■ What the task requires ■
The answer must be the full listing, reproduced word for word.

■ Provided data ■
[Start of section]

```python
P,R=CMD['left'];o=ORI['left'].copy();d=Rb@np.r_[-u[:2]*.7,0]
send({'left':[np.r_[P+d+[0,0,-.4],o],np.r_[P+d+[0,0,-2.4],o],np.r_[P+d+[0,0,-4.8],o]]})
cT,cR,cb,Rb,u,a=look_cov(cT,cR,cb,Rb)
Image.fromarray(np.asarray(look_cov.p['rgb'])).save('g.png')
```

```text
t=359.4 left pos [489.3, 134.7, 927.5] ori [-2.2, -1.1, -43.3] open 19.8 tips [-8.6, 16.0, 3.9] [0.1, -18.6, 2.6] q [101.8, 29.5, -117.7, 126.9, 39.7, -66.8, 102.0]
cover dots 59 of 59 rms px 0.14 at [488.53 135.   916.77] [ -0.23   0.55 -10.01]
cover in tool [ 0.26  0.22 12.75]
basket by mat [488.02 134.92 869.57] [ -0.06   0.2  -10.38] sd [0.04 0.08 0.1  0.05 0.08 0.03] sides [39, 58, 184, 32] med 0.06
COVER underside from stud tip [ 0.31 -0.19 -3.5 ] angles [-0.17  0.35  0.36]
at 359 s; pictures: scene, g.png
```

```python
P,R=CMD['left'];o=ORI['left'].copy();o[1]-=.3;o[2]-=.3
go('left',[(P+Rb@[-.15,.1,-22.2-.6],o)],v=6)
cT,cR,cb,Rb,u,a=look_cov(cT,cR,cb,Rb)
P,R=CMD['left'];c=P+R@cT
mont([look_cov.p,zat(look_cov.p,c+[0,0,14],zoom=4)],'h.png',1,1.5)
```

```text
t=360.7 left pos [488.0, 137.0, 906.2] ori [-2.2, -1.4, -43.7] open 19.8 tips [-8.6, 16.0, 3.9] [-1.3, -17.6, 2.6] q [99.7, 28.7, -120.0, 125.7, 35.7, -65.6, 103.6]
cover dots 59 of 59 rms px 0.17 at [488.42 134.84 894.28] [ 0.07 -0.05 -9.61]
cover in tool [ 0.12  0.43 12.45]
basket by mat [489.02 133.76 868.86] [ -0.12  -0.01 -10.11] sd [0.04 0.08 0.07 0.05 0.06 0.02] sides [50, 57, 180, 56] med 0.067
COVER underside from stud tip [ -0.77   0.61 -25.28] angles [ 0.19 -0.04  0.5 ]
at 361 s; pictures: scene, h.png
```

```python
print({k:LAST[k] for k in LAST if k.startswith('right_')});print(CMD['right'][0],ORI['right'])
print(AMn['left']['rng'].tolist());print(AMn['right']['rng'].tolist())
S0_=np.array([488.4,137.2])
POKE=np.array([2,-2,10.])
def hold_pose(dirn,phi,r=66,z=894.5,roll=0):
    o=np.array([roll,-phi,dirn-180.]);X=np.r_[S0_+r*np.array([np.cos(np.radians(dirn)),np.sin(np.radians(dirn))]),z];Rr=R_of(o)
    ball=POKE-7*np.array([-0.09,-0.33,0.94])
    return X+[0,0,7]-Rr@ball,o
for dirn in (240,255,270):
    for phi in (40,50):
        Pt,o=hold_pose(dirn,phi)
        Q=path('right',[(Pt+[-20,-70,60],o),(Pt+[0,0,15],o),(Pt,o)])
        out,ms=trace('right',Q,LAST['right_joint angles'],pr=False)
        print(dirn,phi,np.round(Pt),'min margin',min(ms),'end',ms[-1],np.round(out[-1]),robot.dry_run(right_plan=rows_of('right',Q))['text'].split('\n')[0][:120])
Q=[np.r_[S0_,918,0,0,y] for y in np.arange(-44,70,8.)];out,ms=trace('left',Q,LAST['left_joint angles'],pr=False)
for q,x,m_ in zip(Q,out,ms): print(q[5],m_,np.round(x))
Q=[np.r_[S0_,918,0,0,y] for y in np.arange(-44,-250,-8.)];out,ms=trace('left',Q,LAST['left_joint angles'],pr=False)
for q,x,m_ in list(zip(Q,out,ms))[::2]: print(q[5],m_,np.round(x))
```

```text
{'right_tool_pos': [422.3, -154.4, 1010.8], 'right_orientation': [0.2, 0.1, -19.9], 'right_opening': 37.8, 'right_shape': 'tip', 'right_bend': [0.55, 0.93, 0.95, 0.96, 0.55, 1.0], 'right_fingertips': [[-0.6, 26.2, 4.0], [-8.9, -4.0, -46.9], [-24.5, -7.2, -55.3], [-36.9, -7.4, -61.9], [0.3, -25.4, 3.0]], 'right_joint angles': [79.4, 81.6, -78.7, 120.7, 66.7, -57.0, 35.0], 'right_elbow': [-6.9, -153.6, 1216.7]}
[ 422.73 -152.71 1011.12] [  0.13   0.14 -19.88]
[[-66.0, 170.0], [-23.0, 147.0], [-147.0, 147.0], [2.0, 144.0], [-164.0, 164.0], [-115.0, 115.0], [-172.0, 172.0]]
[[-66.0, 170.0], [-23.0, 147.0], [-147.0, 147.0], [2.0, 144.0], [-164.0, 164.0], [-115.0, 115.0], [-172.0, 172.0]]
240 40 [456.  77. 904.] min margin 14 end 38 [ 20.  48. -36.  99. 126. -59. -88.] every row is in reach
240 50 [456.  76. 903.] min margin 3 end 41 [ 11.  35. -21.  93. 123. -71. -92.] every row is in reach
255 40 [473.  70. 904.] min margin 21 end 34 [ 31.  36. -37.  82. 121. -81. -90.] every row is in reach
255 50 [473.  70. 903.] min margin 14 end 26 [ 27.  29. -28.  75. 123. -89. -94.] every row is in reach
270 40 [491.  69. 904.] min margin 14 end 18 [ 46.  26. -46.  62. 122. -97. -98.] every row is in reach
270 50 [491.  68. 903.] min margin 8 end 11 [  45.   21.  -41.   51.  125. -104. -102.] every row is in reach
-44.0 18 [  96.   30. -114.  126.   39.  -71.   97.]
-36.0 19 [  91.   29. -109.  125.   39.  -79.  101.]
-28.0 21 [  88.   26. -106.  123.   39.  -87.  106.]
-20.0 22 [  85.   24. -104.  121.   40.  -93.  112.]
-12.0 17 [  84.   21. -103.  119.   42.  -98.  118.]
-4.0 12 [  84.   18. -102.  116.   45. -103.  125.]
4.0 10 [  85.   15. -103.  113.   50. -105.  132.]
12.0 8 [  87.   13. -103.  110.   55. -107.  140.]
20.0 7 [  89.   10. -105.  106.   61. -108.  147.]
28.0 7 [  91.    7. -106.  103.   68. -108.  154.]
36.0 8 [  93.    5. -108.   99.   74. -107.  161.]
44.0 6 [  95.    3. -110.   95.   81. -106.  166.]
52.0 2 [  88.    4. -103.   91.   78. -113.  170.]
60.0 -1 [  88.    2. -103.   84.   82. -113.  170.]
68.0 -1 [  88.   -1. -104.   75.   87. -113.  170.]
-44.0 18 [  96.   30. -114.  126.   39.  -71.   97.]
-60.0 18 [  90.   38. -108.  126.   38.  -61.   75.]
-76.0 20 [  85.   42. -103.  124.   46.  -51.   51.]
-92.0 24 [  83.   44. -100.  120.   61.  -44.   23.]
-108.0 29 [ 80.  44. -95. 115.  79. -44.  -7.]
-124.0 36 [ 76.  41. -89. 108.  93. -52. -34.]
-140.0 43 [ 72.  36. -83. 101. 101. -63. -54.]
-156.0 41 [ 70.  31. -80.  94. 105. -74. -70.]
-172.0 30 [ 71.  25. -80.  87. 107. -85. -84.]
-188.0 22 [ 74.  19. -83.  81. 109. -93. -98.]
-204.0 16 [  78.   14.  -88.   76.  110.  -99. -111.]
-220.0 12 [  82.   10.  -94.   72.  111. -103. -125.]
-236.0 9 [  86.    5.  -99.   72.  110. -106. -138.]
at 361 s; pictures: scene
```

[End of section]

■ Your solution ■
```python
P,R=CMD['left'];o=ORI['left'].copy();d=Rb@np.r_[-u[:2]*.7,0]
send({'left':[np.r_[P+d+[0,0,-.4],o],np.r_[P+d+[0,0,-2.4],o],np.r_[P+d+[0,0,-4.8],o]]})
cT,cR,cb,Rb,u,a=look_cov(cT,cR,cb,Rb)
Image.fromarray(np.asarray(look_cov.p['rgb'])).save('g.png')
```

```text
t=359.4 left pos [489.3, 134.7, 927.5] ori [-2.2, -1.1, -43.3] open 19.8 tips [-8.6, 16.0, 3.9] [0.1, -18.6, 2.6] q [101.8, 29.5, -117.7, 126.9, 39.7, -66.8, 102.0]
cover dots 59 of 59 rms px 0.14 at [488.53 135.   916.77] [ -0.23   0.55 -10.01]
cover in tool [ 0.26  0.22 12.75]
basket by mat [488.02 134.92 869.57] [ -0.06   0.2  -10.38] sd [0.04 0.08 0.1  0.05 0.08 0.03] sides [39, 58, 184, 32] med 0.06
COVER underside from stud tip [ 0.31 -0.19 -3.5 ] angles [-0.17  0.35  0.36]
at 359 s; pictures: scene, g.png
```

```python
P,R=CMD['left'];o=ORI['left'].copy();o[1]-=.3;o[2]-=.3
go('left',[(P+Rb@[-.15,.1,-22.2-.6],o)],v=6)
cT,cR,cb,Rb,u,a=look_cov(cT,cR,cb,Rb)
P,R=CMD['left'];c=P+R@cT
mont([look_cov.p,zat(look_cov.p,c+[0,0,14],zoom=4)],'h.png',1,1.5)
```

```text
t=360.7 left pos [488.0, 137.0, 906.2] ori [-2.2, -1.4, -43.7] open 19.8 tips [-8.6, 16.0, 3.9] [-1.3, -17.6, 2.6] q [99.7, 28.7, -120.0, 125.7, 35.7, -65.6, 103.6]
cover dots 59 of 59 rms px 0.17 at [488.42 134.84 894.28] [ 0.07 -0.05 -9.61]
cover in tool [ 0.12  0.43 12.45]
basket by mat [489.02 133.76 868.86] [ -0.12  -0.01 -10.11] sd [0.04 0.08 0.07 0.05 0.06 0.02] sides [50, 57, 180, 56] med 0.067
COVER underside from stud tip [ -0.77   0.61 -25.28] angles [ 0.19 -0.04  0.5 ]
at 361 s; pictures: scene, h.png
```

```python
print({k:LAST[k] for k in LAST if k.startswith('right_')});print(CMD['right'][0],ORI['right'])
print(AMn['left']['rng'].tolist());print(AMn['right']['rng'].tolist())
S0_=np.array([488.4,137.2])
POKE=np.array([2,-2,10.])
def hold_pose(dirn,phi,r=66,z=894.5,roll=0):
    o=np.array([roll,-phi,dirn-180.]);X=np.r_[S0_+r*np.array([np.cos(np.radians(dirn)),np.sin(np.radians(dirn))]),z];Rr=R_of(o)
    ball=POKE-7*np.array([-0.09,-0.33,0.94])
    return X+[0,0,7]-Rr@ball,o
for dirn in (240,255,270):
    for phi in (40,50):
        Pt,o=hold_pose(dirn,phi)
        Q=path('right',[(Pt+[-20,-70,60],o),(Pt+[0,0,15],o),(Pt,o)])
        out,ms=trace('right',Q,LAST['right_joint angles'],pr=False)
        print(dirn,phi,np.round(Pt),'min margin',min(ms),'end',ms[-1],np.round(out[-1]),robot.dry_run(right_plan=rows_of('right',Q))['text'].split('\n')[0][:120])
Q=[np.r_[S0_,918,0,0,y] for y in np.arange(-44,70,8.)];out,ms=trace('left',Q,LAST['left_joint angles'],pr=False)
for q,x,m_ in zip(Q,out,ms): print(q[5],m_,np.round(x))
Q=[np.r_[S0_,918,0,0,y] for y in np.arange(-44,-250,-8.)];out,ms=trace('left',Q,LAST['left_joint angles'],pr=False)
for q,x,m_ in list(zip(Q,out,ms))[::2]: print(q[5],m_,np.round(x))
```

```text
{'right_tool_pos': [422.3, -154.4, 1010.8], 'right_orientation': [0.2, 0.1, -19.9], 'right_opening': 37.8, 'right_shape': 'tip', 'right_bend': [0.55, 0.93, 0.95, 0.96, 0.55, 1.0], 'right_fingertips': [[-0.6, 26.2, 4.0], [-8.9, -4.0, -46.9], [-24.5, -7.2, -55.3], [-36.9, -7.4, -61.9], [0.3, -25.4, 3.0]], 'right_joint angles': [79.4, 81.6, -78.7, 120.7, 66.7, -57.0, 35.0], 'right_elbow': [-6.9, -153.6, 1216.7]}
[ 422.73 -152.71 1011.12] [  0.13   0.14 -19.88]
[[-66.0, 170.0], [-23.0, 147.0], [-147.0, 147.0], [2.0, 144.0], [-164.0, 164.0], [-115.0, 115.0], [-172.0, 172.0]]
[[-66.0, 170.0], [-23.0, 147.0], [-147.0, 147.0], [2.0, 144.0], [-164.0, 164.0], [-115.0, 115.0], [-172.0, 172.0]]
240 40 [456.  77. 904.] min margin 14 end 38 [ 20.  48. -36.  99. 126. -59. -88.] every row is in reach
240 50 [456.  76. 903.] min margin 3 end 41 [ 11.  35. -21.  93. 123. -71. -92.] every row is in reach
255 40 [473.  70. 904.] min margin 21 end 34 [ 31.  36. -37.  82. 121. -81. -90.] every row is in reach
255 50 [473.  70. 903.] min margin 14 end 26 [ 27.  29. -28.  75. 123. -89. -94.] every row is in reach
270 40 [491.  69. 904.] min margin 14 end 18 [ 46.  26. -46.  62. 122. -97. -98.] every row is in reach
270 50 [491.  68. 903.] min margin 8 end 11 [  45.   21.  -41.   51.  125. -104. -102.] every row is in reach
-44.0 18 [  96.   30. -114.  126.   39.  -71.   97.]
-36.0 19 [  91.   29. -109.  125.   39.  -79.  101.]
-28.0 21 [  88.   26. -106.  123.   39.  -87.  106.]
-20.0 22 [  85.   24. -104.  121.   40.  -93.  112.]
-12.0 17 [  84.   21. -103.  119.   42.  -98.  118.]
-4.0 12 [  84.   18. -102.  116.   45. -103.  125.]
4.0 10 [  85.   15. -103.  113.   50. -105.  132.]
12.0 8 [  87.   13. -103.  110.   55. -107.  140.]
20.0 7 [  89.   10. -105.  106.   61. -108.  147.]
28.0 7 [  91.    7. -106.  103.   68. -108.  154.]
36.0 8 [  93.    5. -108.   99.   74. -107.  161.]
44.0 6 [  95.    3. -110.   95.   81. -106.  166.]
52.0 2 [  88.    4. -103.   91.   78. -113.  170.]
60.0 -1 [  88.    2. -103.   84.   82. -113.  170.]
68.0 -1 [  88.   -1. -104.   75.   87. -113.  170.]
-44.0 18 [  96.   30. -114.  126.   39.  -71.   97.]
-60.0 18 [  90.   38. -108.  126.   38.  -61.   75.]
-76.0 20 [  85.   42. -103.  124.   46.  -51.   51.]
-92.0 24 [  83.   44. -100.  120.   61.  -44.   23.]
-108.0 29 [ 80.  44. -95. 115.  79. -44.  -7.]
-124.0 36 [ 76.  41. -89. 108.  93. -52. -34.]
-140.0 43 [ 72.  36. -83. 101. 101. -63. -54.]
-156.0 41 [ 70.  31. -80.  94. 105. -74. -70.]
-172.0 30 [ 71.  25. -80.  87. 107. -85. -84.]
-188.0 22 [ 74.  19. -83.  81. 109. -93. -98.]
-204.0 16 [  78.   14.  -88.   76.  110.  -99. -111.]
-220.0 12 [  82.   10.  -94.   72.  111. -103. -125.]
-236.0 9 [  86.    5.  -99.   72.  110. -106. -138.]
at 361 s; pictures: scene
```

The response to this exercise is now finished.